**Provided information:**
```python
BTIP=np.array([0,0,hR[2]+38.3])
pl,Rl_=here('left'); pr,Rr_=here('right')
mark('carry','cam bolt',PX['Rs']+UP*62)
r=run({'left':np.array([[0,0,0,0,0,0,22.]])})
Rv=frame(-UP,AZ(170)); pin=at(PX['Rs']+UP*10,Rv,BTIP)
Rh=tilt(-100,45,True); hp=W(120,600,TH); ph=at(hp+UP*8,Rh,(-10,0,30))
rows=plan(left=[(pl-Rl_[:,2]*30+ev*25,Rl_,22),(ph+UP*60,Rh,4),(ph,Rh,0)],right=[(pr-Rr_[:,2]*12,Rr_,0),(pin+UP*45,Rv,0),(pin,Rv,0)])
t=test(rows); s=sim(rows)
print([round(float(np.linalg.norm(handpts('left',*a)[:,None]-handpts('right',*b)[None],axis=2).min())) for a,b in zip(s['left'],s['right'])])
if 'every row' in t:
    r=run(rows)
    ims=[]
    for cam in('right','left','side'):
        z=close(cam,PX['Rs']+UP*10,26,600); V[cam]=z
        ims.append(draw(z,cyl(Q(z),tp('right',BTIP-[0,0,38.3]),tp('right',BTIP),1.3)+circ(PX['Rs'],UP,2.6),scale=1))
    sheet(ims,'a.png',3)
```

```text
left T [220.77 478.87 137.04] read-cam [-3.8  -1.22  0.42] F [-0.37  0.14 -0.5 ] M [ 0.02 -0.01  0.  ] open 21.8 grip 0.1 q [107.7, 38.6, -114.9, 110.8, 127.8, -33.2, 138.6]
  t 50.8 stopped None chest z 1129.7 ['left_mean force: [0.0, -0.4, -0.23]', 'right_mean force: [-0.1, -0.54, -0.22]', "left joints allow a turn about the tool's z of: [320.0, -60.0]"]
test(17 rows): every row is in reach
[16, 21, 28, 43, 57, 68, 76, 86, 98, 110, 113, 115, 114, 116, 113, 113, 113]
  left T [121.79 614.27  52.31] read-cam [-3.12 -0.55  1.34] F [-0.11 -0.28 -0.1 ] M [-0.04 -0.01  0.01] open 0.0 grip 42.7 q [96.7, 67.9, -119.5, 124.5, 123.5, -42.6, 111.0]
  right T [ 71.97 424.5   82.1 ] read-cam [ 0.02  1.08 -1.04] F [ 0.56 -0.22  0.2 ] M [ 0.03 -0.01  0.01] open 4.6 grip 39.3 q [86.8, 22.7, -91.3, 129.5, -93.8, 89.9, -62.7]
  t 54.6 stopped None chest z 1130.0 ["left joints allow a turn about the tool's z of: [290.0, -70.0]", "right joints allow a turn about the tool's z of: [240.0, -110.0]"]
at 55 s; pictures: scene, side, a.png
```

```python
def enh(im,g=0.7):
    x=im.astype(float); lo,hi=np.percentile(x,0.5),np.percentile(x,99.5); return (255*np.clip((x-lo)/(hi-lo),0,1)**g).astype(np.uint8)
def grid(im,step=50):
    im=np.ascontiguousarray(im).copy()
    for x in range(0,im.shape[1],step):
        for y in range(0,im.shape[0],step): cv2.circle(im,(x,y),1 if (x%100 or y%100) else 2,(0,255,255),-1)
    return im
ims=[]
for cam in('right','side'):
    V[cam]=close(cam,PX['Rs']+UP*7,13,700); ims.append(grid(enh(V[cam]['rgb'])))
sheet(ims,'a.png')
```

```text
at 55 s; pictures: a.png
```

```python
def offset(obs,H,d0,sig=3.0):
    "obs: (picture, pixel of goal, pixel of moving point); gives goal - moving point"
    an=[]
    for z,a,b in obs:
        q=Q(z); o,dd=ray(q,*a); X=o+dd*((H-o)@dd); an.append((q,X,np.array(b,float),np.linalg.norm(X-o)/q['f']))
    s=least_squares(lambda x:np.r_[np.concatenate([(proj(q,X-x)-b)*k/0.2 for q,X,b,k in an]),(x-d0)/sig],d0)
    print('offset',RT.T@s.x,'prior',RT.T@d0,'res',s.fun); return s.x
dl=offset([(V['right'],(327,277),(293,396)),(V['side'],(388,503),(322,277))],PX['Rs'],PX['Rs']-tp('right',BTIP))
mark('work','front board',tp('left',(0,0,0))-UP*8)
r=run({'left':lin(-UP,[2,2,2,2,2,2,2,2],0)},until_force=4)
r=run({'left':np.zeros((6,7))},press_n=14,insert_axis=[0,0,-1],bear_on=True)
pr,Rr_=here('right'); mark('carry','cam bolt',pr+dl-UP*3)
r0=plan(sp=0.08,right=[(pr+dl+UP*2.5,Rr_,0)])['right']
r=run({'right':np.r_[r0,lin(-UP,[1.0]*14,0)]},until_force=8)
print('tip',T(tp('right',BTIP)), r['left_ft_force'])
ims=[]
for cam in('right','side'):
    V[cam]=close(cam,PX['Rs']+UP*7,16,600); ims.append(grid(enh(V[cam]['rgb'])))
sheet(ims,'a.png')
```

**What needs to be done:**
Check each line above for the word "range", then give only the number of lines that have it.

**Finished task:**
2